Between 17,000 and 18,000 Americans are still missing from World War II and there are 500 MIAs from the Vietnam War. Excavations are still underway.
Janette Gray said teams are periodically given permission to journey to North Korea to excavate battlegrounds and more recently former POW camps. The excavation teams are under heavy guard and restricted on where they can dig.
On May 28, 1992, the North sent 15 crates of remains. Initial optimism turned to dismay when it turned out the manifests were inaccurate and the remains were mostly commingled.
Gray said it has taken years to go through all of them, trying to match bones to individuals. All told, 208 crates from North Korea have been returned to the United States.
Sometimes, dental records and clavicle samples help identify a soldier. Gray said clavicles are as unique as fingerprints and if the soldier had a chest x-ray before deployment, a match could be made.
Richard apparently did not have such an x-ray, but part of his recovered bones included clavicles.
In 1997, the Defense POW/MIA Accounting Agency began using DNA to test remains, linking bones to families. The Seadore family was notified and Ella Mae, Al and Johnny gave DNA samples in their search for Richard.
Then in 1999-2000, a U.S. recovery team received permission to go into Suan County, North Korea, where Richard had been held and died. The excavation teams recovered some skeletal remains from the former camp, with the help of hired local villagers. The detailed report shows workers digging at the camp site, which had become a rice paddy.
Using a variety of scientific methods, a partial skeleton of Richard's remains was assembled. Some bones were from the crates of jumbled remains that were returned in 1992 and some bones from the Suan excavation. A positive ID was made on April 25, when Richard's DNA was determined to be a match to his brother Al's, using Paternal and Nuclear DNA samples, which matches father to son or brother to brother.
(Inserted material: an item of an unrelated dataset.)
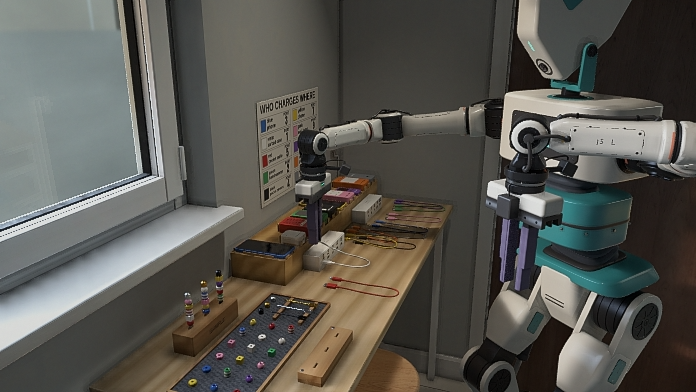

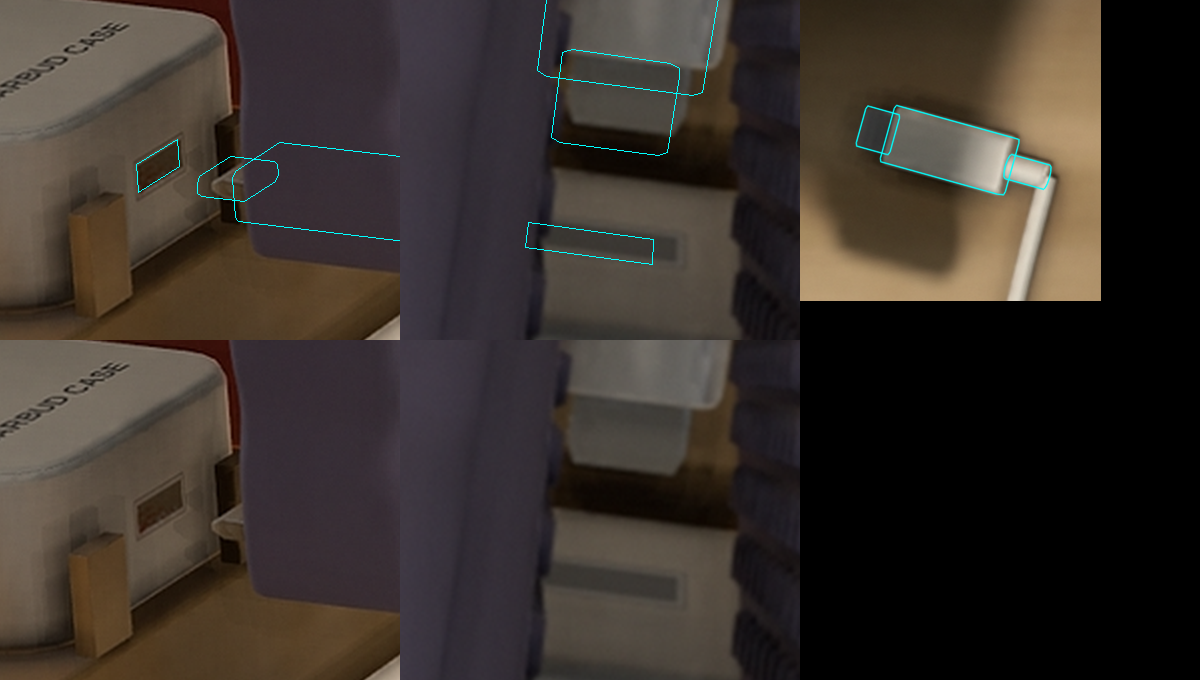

Richard's remains will be brought home with a full military escort and honors and returned to the family.
The graveside service will be held at 2 p.m. at the Grandview Cemetery at Long Pine on Aug. 4.
Shirley said she is glad for her mother. Richard's homecoming would have brought closure.
Al Seadore told Mike Wendorff of the Callaway Courier that even after 60 some years, he gets pretty emotional when he tells the story.
“I shared it in church Sunday and I called my two sons (and told them)," he said. “Yeah, after all these years, you wouldn't think it would touch home like that.”
The Seadore family sacrificed two sons to the cause of freedom -- Richard in Korea and Larry in Vietnam.
Although MIAs and POWs are sometimes forgotten, they are remembered always by their families, and in many cases, by their country.
(With appreciation to the Callaway Courier and Shirley Hitchcock.)